The Future of Banking: A No Collateral Call
With great crisis comes great opportunity…may you live in interesting times…
When a system fails the first thing you need to do is damage control, the next thing you need to do is fix it and the last thing you need to do is to prevent it from happening again. With the world banking system we may have gotten through the first stage, but we’re a long, long journey from the next two stages. Hopefully, the scale of this disaster was such that people are willing to engage in some more creative thinking and question some of the “laws” of banking that have so ably gotten us where we are today.

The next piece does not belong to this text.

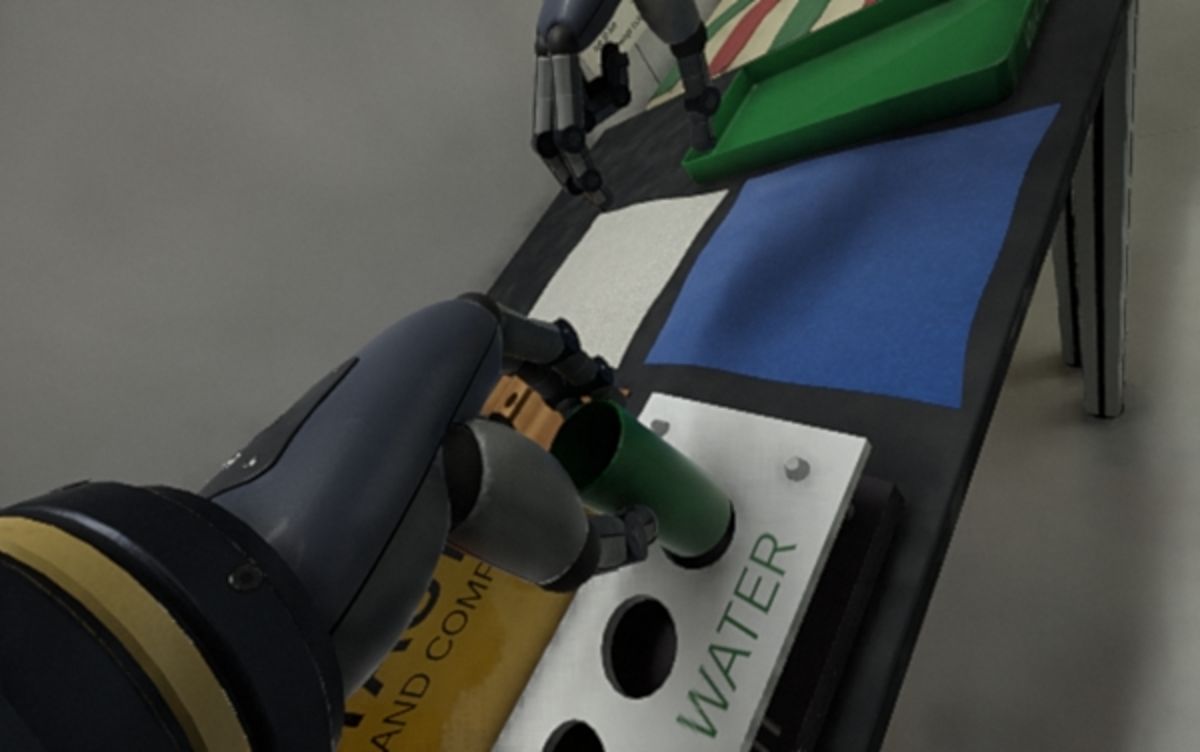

It may be too late – the time for aggressive action was a year ago – but we can but hope. Sales of the British game “Whack-a-Banker” (after all, what did a mole ever do to you?) remain brisk, indicating that national sentiment has not yet forgiven these people. But rather than just beating them (satisfying though that may be), perhaps it’s time for some more constructive criticism?

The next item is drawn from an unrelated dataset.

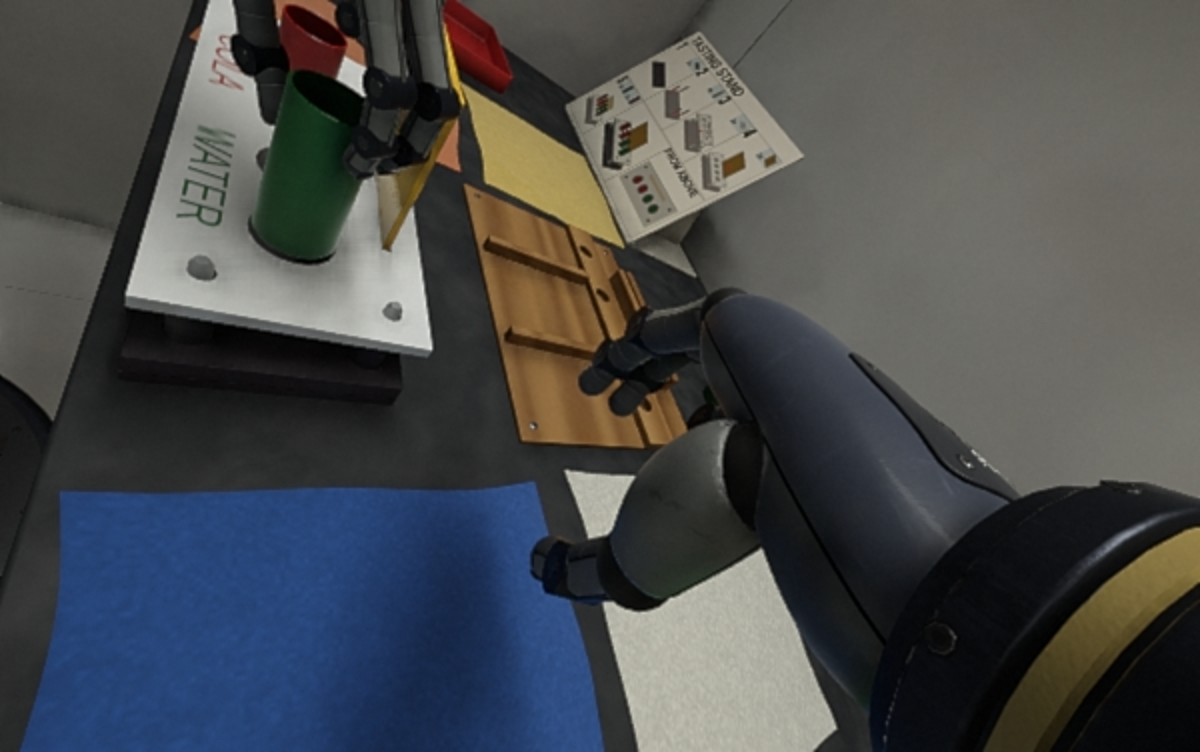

Maybe constructive isn’t the right word. What I propose for consideration is actually a bit of creative destruction. In two words: eliminate collateral. Get rid of it. Don’t make it a part of lending decisions.

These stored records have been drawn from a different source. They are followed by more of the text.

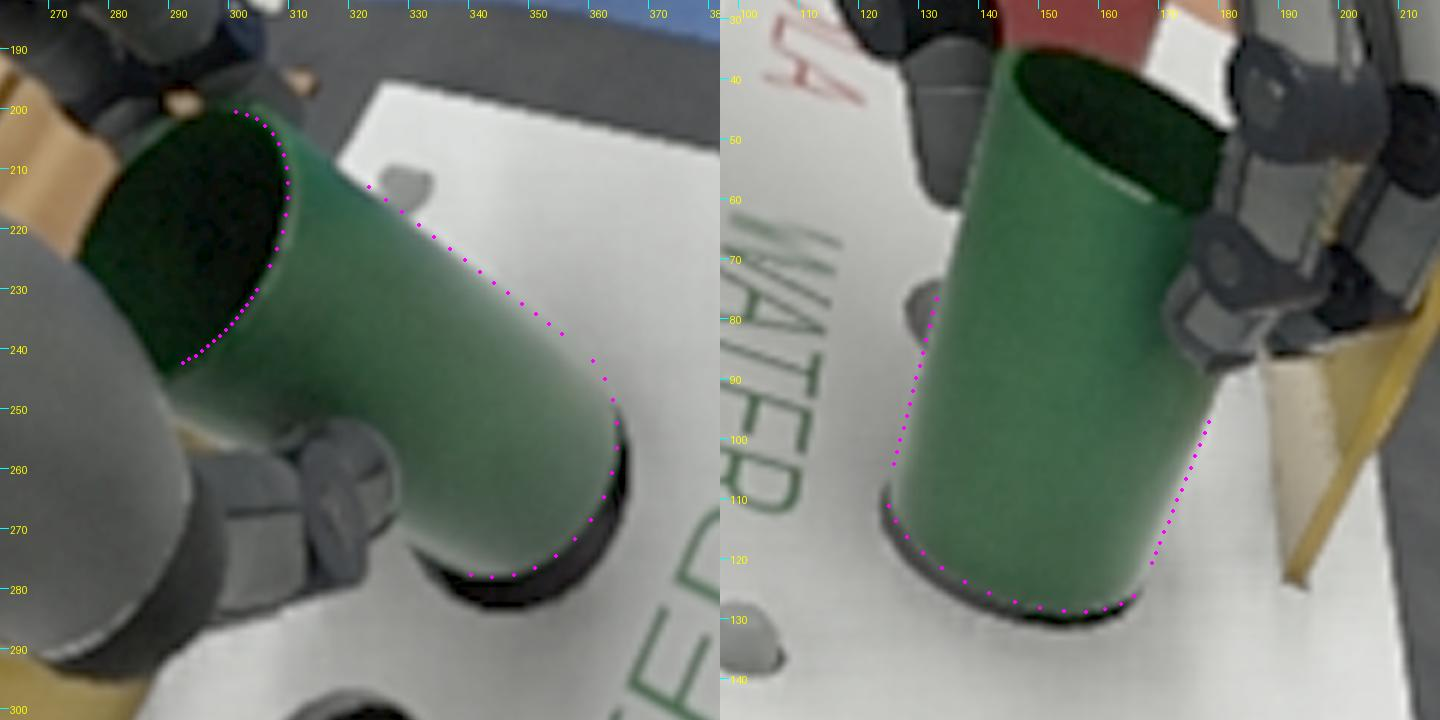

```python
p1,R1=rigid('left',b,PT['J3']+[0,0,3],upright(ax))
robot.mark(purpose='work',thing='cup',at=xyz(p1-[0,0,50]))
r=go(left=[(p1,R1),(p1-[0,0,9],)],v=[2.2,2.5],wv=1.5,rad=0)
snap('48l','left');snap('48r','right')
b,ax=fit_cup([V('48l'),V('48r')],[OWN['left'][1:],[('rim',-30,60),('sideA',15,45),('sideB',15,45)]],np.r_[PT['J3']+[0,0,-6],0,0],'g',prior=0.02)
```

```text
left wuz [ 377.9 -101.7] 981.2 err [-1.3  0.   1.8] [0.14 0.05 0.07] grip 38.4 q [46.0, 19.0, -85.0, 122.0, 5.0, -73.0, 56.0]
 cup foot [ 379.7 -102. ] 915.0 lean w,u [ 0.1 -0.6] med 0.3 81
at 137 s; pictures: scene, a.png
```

“What?” I hear you cry. “Is he mad? Has his brain come unglued? Wipe the foam from his lips! If there’s no collateral backing a loan, doesn’t that make it even more certain it’ll be unsupportable and probably bad?” Though unintuitive, I think the answer is no.
I rest this conclusion on a bit of unattributed old wisdom. What’s the best way to win a gun fight? Don’t get in a gun fight.
Collateral is the same way. I don’t mean that a loan should have no security. Far from it. But the concept of collateral as practiced by today’s small business bankers is very industrial revolution in nature, not in keeping with our information society. First of all, there’s a belief that collateral from a small business should be in the form of tangible, physical assets. Those assets may be cars, computers, office real estate…wait – aren’t those all things that are illiquid and can lose value suddenly? Don’t cars and computers lose 30% of their value when they drive off the curb? Don’t computers lose practically all of their value within 3 years? Yes, it’s true. Does the bank have a hope of getting 25 cents on the dollar for this kind of stuff in less than a year? Probably not. If they resell the computers without some work, they may even be leaking confidential customer PII (personally identifying information such as credit card numbers) without even knowing it and opening themselves up to law suits.
And most information and services companies (including law firms and accounting firms as well as more tech oriented companies) don’t have a lot of these types of assets anyway. Their products are intellectual, virtual or services. But there are companies that do have these kinds of assets – restaurants, theaters, manufacturing companies – yes, the types of businesses that currently have the highest failure rate.
So while I can’t get a bank loan for an established web services company twice on the INC 500 list of fastest growing companies in America, in the time it takes to tell it the restaurant down the street got one, failed and the bank now owns its building and can’t sell it.
This is called an adverse selection bias. In their desire to secure themselves, the banks require assets that are only possessed by companies that are greater credit risks to begin with.
So what’s the solution? Take a page from micro-lending. The success of companies like Grameen is based in part on the fact that they don’t use collateral. They use a very sophisticated form of relationship banking and revolving credit. The pressure to repay the loan is primarily social at first, but the borrower gains credit and borrowing capacity as she borrows and successfully repays. Each time she goes through the cycle she can borrow a bit more. She meets her banker regularly to manage the loan and restructure it if circumstances require it. No collateral, but a default rate so low it would make any Wall Street bank as green as a greenback with envy.
It comes down to the point about the gun fight. The best way to secure a loan is not to have it default to begin with. If banks could get over their preconceptions about collateral, develop long term relationships with entrepreneurs and aggressively invest in the businesses of the future, we’d all be better off.